Of course Westlake never served in any war, and his experience with crime was minimal, to say the least. It was enough to make him identify more with the criminal than the guy who catches him. That may be why he was so reluctant to do serious mysteries, and his detectives are always reluctant themselves.
Personally, I like that era–but mainly for Westlake–also Block, though I’ve read less of him. A lot of the best aspects of the 50’s version of that genre continued well into the 60’s, but there is a sense of something winding down–ripening, and then withering on the vine. There’s a difference between a few good writers and a literary movement. Seems like Westlake felt he’d missed that train–but there was an advantage to that–it meant he stood out more.

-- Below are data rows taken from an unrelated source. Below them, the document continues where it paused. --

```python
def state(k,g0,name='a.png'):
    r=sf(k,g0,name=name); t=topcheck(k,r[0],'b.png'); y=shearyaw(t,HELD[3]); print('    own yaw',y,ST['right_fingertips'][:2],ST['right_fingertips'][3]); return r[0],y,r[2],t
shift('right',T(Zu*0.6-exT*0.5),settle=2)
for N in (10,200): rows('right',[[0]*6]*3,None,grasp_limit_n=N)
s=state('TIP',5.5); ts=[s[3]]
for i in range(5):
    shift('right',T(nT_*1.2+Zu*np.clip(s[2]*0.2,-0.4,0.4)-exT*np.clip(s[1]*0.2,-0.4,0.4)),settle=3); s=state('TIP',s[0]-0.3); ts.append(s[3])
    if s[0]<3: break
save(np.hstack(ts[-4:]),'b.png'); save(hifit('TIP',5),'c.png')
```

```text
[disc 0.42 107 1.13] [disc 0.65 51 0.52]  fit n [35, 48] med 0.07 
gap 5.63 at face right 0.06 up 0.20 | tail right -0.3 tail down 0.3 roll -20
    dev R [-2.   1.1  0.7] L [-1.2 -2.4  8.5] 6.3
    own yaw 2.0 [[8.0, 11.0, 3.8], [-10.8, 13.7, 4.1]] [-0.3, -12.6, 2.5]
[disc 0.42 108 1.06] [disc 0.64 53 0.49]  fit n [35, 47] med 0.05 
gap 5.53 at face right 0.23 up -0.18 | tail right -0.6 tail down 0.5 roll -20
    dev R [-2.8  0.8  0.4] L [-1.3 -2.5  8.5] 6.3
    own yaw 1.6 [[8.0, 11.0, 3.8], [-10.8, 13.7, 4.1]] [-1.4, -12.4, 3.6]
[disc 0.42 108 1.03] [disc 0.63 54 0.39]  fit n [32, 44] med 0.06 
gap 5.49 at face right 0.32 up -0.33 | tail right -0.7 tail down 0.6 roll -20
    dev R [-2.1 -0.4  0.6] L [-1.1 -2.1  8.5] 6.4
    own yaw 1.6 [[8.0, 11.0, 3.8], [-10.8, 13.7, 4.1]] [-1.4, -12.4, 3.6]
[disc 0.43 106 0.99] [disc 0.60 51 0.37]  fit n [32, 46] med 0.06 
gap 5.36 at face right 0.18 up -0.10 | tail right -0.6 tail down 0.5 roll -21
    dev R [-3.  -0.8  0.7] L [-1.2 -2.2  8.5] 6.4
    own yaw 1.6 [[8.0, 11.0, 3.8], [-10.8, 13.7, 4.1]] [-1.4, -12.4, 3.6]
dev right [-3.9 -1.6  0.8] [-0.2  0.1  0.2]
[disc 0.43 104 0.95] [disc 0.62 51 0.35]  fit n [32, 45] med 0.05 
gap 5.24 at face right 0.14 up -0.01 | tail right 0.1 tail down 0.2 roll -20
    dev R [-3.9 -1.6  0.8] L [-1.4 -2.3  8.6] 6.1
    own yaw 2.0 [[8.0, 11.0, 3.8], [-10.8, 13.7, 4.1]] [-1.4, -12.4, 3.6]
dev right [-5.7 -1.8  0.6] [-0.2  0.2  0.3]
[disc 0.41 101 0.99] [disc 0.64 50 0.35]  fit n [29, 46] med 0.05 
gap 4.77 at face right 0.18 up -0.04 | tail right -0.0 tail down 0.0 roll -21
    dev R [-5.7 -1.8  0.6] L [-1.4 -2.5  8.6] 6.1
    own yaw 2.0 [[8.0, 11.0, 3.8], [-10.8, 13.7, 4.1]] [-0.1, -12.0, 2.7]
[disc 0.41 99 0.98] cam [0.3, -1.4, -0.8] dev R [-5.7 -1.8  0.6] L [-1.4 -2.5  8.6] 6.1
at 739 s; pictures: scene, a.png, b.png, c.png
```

One of the few writers left in that genre who could really write. And he could more or less change the rules to suit himself. And he did.
Ray, it’s unfortunate you didn’t ask your questions about publishers just a few days later than you did. Or that I didn’t get around to reading my advance copy of The Getaway Car sooner than I did. Point is, if either of us had read it, we could have saved ourselves a lot of pointless typing, and somehow appropriately inept detective work. And btw, this goes out to anybody writing anything whatsoever in a speculative vein about Donald E. Westlake–READ THE GETAWAY CAR FIRST.
Al Nussbaum, the felon/writer who was so central to the later career of Dan Marlowe, interviewed Westlake from prison, via the mail, that interview being in The Getaway Car. He asked Westlake why he he kept switching publishers–whose idea that was. Westlake told him. I guess there’s something about felons/writers that made him feel confiding.
To sum up, Pocket dropped its entire line of original mysteries in 1965–I don’t know if this had anything to do with the S&S merger–the timing seems slightly off. Westlake went to GM out of necessity (sending Grofield to MacMillan), and it was not a happy relationship on either side, which is why it was so brief–we may be nostalgic about it, but he was not. Though he did say some very positive things about the way they paid their authors in a different interview that I had read, and was paraphrasing in this review.
Westlake left Random House (while Coe stayed, and Stark made a brief debut there), because his agent got RH and S&S in a bidding war over him, with S&S courting him assiduously, and RH decided they didn’t love him that much. And it turned out the grass was not greener at S&S, so that ended, and Westlake ended up at M. Evans where he was deliriously happy, or so he told Nussbaum–this being when he was still there, so maybe he exaggerated his joy–but it was a fairly long and fruitful relationship.
And believe it or not, there’s also fragments from an unpublished autobiography in The Getaway Car. But whether that would have talked about publishers, I have no idea.
I’ll read it – in October probably. I’m glad this interview cleared out a lot of things. Maybe someday we’ll see a volume of Westlake’s letters (and letters to him).
There’s some letters in there–not a lot. Hopefully TGC sells well enough to justify a second volume.